(Bloomberg) — Britain’s employers stepped up hiring for white-collar roles and permanent staff, pointing to upward pressure on wages that the Bank of England is worried may feed inflation, two separate surveys indicated.
Vacancies for professional jobs in the private sector jumped to almost 37,000 in July, the most since March 2023, according to data from company websites and job boards provided to Bloomberg by recruiter Robert Walters Plc. That’s up by a third from last month, when companies paused recruitment ahead of the July 4 general election. It’s also a 14% annual rise — a rate not seen since the post-Covid rebound in 2022.
Separate data from the Recruitment & Employment Confederation showed starting salaries continued to increase in July despite a decline in hiring. The surveys together suggest some parts of the labor market remain tight, feeding demands for higher pay that the BOE is concerned may lead to a wage-price spiral.

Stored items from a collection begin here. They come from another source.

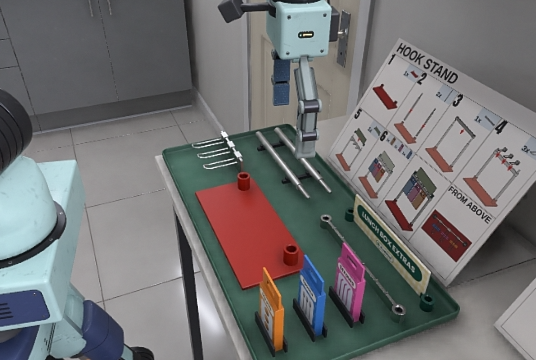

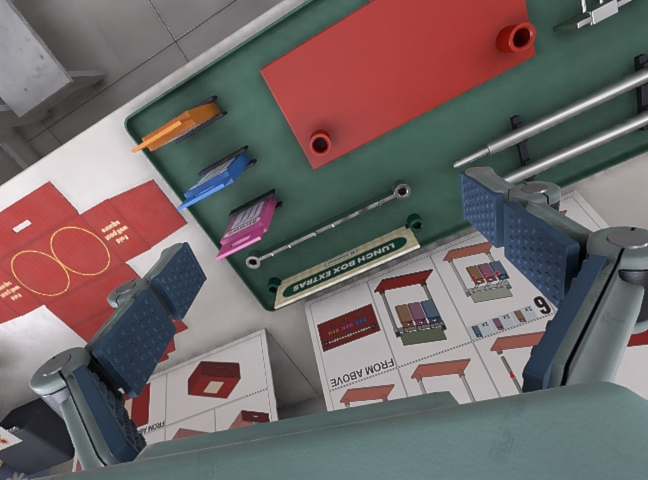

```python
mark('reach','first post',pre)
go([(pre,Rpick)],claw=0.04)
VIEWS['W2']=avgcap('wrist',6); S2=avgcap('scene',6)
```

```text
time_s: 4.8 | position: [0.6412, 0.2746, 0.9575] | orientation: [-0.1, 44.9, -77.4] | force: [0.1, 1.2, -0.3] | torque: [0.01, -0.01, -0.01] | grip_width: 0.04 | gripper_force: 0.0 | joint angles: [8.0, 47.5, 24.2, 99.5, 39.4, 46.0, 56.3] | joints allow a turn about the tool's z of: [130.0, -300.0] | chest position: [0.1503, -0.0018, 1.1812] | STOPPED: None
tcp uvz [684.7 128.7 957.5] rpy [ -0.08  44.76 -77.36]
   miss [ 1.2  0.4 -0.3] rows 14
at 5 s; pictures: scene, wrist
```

It’s one of the issues central bank officials are looking at in assessing whether they can cut interest rates again.
“If this growth trajectory continues, we expect salaries start to pick up pace after a period of stagnation,” said Daniel Harris, director of Robert Walters London & South East. “A new government now taking the reins encourages greater business and investor confidence. News of interest rates dropping should see this trend continue.”
Robert Walters estimated demand for office jobs will heat up even more in the second half of the year, leading 2024 to outperform 2023 in terms of new vacancies. REC said that overall vacancies continued falling, and some companies are laying off staff or choosing not to renew contracts as they expire. Even so it showed vacancies in the private sector rose, with temporary staff demand at the highest since October.
“Employers are gradually emerging from the woods, gaining optimism for their businesses and the broader economy,” said Kate Shoesmith, deputy chief executive officer of REC. “London is setting the pace with a growth in permanent placements signaling the potential for an economic bounce back elsewhere in the country.”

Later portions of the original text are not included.